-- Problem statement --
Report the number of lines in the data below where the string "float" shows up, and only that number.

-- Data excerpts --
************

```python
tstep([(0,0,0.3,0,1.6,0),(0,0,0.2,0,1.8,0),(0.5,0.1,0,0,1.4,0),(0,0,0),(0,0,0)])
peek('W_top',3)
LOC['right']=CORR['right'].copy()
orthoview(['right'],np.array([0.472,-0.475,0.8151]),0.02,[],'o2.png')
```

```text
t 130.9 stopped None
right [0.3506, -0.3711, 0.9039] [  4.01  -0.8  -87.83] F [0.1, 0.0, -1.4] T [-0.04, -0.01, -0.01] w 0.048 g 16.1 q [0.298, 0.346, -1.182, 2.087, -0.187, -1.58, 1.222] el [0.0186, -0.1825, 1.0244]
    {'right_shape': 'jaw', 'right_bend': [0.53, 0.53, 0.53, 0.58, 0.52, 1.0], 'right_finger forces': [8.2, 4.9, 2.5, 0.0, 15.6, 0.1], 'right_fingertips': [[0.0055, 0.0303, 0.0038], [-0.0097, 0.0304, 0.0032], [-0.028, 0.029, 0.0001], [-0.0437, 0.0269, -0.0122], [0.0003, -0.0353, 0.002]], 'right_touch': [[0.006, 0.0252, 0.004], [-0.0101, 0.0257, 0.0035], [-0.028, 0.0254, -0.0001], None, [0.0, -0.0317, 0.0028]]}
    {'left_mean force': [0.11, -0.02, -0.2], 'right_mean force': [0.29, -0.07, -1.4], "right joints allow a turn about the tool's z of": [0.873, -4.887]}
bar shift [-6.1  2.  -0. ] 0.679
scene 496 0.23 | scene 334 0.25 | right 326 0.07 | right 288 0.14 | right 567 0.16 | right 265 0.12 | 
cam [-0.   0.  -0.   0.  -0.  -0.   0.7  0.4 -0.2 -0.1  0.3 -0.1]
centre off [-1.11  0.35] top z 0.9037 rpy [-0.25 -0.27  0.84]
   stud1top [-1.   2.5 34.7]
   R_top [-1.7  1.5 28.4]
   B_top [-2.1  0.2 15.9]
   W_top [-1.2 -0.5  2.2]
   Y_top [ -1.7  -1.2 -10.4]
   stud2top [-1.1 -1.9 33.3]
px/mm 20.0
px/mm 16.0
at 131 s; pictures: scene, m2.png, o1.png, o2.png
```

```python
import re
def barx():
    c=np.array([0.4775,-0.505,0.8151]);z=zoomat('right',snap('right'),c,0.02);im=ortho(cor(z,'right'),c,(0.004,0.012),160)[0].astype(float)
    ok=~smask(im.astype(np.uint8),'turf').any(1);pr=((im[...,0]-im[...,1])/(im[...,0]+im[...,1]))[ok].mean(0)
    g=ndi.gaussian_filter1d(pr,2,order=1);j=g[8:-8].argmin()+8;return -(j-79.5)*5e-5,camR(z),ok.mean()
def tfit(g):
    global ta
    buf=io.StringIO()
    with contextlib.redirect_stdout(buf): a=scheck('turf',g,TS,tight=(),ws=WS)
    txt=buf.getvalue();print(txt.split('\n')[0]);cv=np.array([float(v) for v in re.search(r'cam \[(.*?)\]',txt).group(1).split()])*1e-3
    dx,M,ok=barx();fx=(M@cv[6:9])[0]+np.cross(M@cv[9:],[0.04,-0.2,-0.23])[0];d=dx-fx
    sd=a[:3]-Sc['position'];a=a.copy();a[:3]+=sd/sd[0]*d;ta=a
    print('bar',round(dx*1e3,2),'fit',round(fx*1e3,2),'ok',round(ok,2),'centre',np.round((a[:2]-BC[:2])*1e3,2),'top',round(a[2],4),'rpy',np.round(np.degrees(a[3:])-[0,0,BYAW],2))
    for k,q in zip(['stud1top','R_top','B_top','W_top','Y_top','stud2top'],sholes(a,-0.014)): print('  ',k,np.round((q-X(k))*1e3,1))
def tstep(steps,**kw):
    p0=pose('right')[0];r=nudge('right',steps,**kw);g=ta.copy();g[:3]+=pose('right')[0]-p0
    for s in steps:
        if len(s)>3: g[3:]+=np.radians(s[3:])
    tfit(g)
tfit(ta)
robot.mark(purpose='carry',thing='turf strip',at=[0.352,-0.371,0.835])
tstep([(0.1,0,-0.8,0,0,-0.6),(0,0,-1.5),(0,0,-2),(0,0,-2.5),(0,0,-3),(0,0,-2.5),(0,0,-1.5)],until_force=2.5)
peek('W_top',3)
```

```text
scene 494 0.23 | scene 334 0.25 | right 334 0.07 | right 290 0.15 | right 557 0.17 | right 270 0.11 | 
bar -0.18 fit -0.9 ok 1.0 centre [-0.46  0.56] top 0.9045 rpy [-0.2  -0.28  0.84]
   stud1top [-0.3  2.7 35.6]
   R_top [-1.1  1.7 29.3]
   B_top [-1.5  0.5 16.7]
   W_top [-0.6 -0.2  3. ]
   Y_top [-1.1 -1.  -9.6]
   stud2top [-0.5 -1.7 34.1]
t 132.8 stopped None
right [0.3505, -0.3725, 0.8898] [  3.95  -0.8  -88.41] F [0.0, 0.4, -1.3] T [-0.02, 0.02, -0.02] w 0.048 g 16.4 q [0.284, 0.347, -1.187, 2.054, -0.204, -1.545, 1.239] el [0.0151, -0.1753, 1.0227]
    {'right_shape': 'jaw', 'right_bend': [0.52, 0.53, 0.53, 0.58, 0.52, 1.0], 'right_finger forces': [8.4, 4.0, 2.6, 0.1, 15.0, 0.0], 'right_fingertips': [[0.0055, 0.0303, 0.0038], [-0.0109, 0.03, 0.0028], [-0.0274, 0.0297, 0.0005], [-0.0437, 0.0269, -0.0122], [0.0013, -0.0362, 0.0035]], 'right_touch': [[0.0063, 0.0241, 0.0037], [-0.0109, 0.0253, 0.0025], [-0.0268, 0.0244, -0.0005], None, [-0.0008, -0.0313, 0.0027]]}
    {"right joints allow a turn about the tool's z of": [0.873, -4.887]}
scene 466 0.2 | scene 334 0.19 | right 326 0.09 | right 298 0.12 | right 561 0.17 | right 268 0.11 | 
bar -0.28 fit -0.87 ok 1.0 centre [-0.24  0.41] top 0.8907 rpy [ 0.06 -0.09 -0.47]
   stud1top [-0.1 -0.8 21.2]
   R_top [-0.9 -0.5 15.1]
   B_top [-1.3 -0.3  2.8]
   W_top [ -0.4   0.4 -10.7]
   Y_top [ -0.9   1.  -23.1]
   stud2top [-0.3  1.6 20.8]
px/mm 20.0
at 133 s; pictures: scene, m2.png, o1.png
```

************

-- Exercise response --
2